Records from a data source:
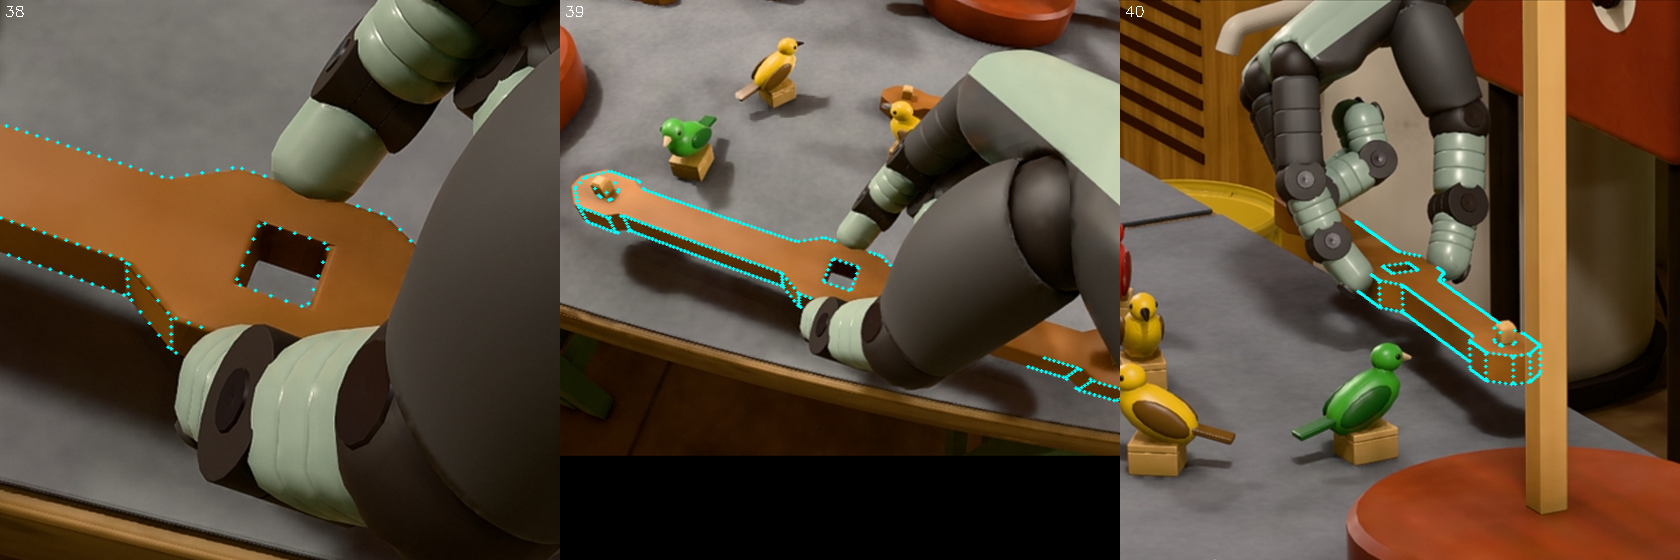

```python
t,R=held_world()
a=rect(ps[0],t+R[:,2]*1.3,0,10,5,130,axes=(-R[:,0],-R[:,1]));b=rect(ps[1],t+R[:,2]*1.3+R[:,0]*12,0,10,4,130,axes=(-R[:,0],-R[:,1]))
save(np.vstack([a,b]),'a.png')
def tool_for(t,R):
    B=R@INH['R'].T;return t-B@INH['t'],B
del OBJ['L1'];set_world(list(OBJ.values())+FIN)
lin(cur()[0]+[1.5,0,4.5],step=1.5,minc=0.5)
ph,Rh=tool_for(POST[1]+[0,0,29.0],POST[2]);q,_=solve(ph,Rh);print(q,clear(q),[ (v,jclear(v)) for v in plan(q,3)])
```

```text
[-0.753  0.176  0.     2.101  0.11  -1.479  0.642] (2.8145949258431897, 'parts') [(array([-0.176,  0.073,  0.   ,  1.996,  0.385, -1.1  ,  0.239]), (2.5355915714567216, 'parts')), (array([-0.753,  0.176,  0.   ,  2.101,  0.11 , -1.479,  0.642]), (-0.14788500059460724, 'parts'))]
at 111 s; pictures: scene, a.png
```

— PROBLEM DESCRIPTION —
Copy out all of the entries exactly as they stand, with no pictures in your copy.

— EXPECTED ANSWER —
```python
t,R=held_world()
a=rect(ps[0],t+R[:,2]*1.3,0,10,5,130,axes=(-R[:,0],-R[:,1]));b=rect(ps[1],t+R[:,2]*1.3+R[:,0]*12,0,10,4,130,axes=(-R[:,0],-R[:,1]))
save(np.vstack([a,b]),'a.png')
def tool_for(t,R):
    B=R@INH['R'].T;return t-B@INH['t'],B
del OBJ['L1'];set_world(list(OBJ.values())+FIN)
lin(cur()[0]+[1.5,0,4.5],step=1.5,minc=0.5)
ph,Rh=tool_for(POST[1]+[0,0,29.0],POST[2]);q,_=solve(ph,Rh);print(q,clear(q),[ (v,jclear(v)) for v in plan(q,3)])
```

```text
[-0.753  0.176  0.     2.101  0.11  -1.479  0.642] (2.8145949258431897, 'parts') [(array([-0.176,  0.073,  0.   ,  1.996,  0.385, -1.1  ,  0.239]), (2.5355915714567216, 'parts')), (array([-0.753,  0.176,  0.   ,  2.101,  0.11 , -1.479,  0.642]), (-0.14788500059460724, 'parts'))]
at 111 s; pictures: scene, a.png
```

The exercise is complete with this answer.